Раф вышел из купе и двинулся в сторону пенсионеров.
Когда Раф вежливо поинтересовался, знают ли они, где находится вагон-ресторан, то те, не оборачиваясь, отрицательно замотали головами.
Раф пожал плечами, прошел мимо и, уже никого не спрашивая, наудачу отправился вдоль всего состав на поиски ресторана.
Скоро Раф понял, что ошибся и ему предстоит обратная дорога.
Развернувшись, он, стараясь попадать в такт шустро бегущему поезду, поплёлся развинченной походкой по нескончаемым вагонным коридорам.
Голод окреп настолько, что в эту минуту Раф согласился бы и на тарелку манной каши.
Путь к вагону-ресторану, как Раф осознал позднее, отказался не только долгим, но и тернистым.
Из одного купе неслась разудалая песня. Что-то вроде «Вот кто-то с горочки спустился...»
Вылетевшая из купе дама возникла перед Рафом настолько неожиданно, что он, не успев остановиться, уперся руками в ее мощные груди.
– Ах, баловник! – тихо сказала толстушка.

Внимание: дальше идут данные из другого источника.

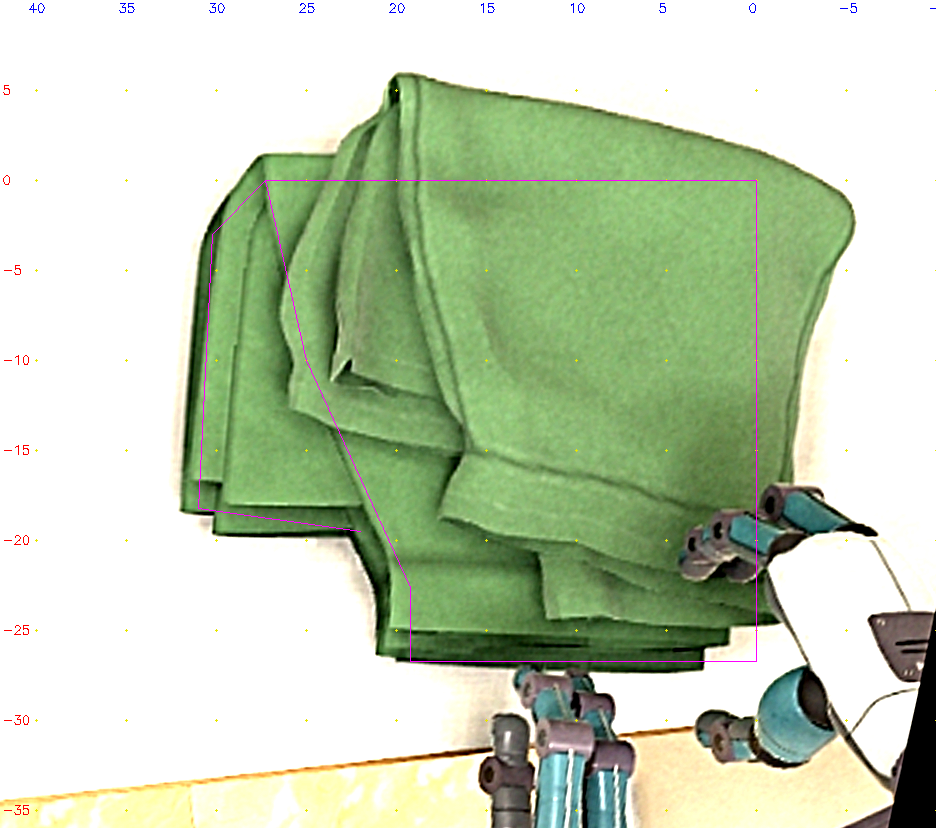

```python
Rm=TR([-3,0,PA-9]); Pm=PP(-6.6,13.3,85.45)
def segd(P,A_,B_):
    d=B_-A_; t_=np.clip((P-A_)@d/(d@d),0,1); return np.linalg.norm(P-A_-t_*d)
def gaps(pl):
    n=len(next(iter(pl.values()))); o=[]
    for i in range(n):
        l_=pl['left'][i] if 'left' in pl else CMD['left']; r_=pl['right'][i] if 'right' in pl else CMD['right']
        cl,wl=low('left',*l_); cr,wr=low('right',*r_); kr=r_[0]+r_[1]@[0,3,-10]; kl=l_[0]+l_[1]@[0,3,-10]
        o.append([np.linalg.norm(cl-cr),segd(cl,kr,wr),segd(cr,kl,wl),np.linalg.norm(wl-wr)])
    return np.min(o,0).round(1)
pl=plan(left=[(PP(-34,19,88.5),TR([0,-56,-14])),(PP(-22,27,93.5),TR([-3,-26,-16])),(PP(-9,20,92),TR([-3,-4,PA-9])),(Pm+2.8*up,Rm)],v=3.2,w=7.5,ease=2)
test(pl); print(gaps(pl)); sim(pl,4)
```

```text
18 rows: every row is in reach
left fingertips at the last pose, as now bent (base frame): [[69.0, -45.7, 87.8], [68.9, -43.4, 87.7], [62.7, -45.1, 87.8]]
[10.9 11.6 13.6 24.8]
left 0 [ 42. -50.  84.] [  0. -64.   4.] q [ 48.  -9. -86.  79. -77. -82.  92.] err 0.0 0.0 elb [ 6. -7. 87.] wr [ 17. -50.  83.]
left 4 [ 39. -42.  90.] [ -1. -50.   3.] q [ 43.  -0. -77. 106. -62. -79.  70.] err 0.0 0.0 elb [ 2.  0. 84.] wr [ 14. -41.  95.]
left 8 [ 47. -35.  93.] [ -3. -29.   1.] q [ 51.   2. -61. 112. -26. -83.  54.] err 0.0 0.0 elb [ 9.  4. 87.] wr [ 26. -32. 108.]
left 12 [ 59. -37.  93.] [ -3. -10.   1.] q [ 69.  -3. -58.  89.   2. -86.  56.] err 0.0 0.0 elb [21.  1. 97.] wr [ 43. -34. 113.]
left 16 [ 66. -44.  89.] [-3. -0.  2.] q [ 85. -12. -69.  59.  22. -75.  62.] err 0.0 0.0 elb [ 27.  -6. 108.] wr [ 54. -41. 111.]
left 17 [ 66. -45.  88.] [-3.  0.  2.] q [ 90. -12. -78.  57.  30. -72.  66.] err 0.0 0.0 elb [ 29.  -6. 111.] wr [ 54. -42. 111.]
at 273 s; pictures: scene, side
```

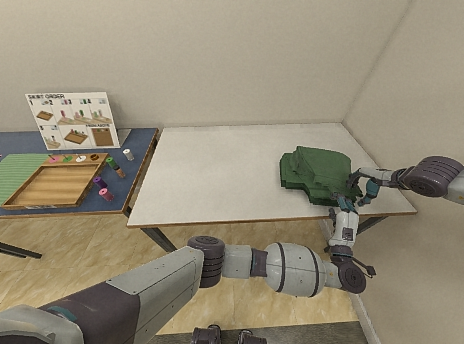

Она полными, красивыми руками поправила прическу. От женщины пахло дорогими духами, репчатым луком и портвейном.
Раф извинился и хотел пройти мимо, но тут из купе донесся радостный рев:
– Ба! Какая встреча, синьор Майский собственной персоной! Заворачивай оглобли, старый негодник! У нас тут как раз недокомплект: не хватает одной боевой единицы...
Раф узнал голос Валентина Брука, директора театра «Пресня».
Раф засунул голову в купе, в котором, помимо расхристанного Брука, находилась еще одна женщина. Раф отметил про себя, что вторая дама была значительно полнее первой.
«Почему бы и нет?..»– подумал он.
Короче, Раф принял приглашение пьяного Брука и пропьянствовал с ним и его попутчицами до глубокой ночи. Брук запасся таким количеством закусок, вина и водки, что, казалось, он вознамерился отправиться в кругосветное путешествие, хотя, на самом деле, ехал в Мурманск на фестиваль театрального искусства.
Проснулся Раф на следующее утро у себя в купе от того, что кто-то с невероятной силой притиснул его к купейной переборке. Он открыл глаза и прямо перед носом увидел мощную женскую спину, которая прямо-таки заворожила его своими исполинскими размерами.
Рафу почему-то вспомнился последний роман Тита, неторопливое действие которого разворачивалось на фоне передового свиноводческого хозяйства и в котором свинарке-ударнице Капитолине удалось выкормить призовую хавронью величиной с носорога.
Дама лежала неподвижно. От громадной неестественно белой спины приятно веяло прохладой.
Раф ощупал себя и понял, что лежит без одежды. В этом не было бы ничего удивительного, если бы он помнил, где и когда разделся...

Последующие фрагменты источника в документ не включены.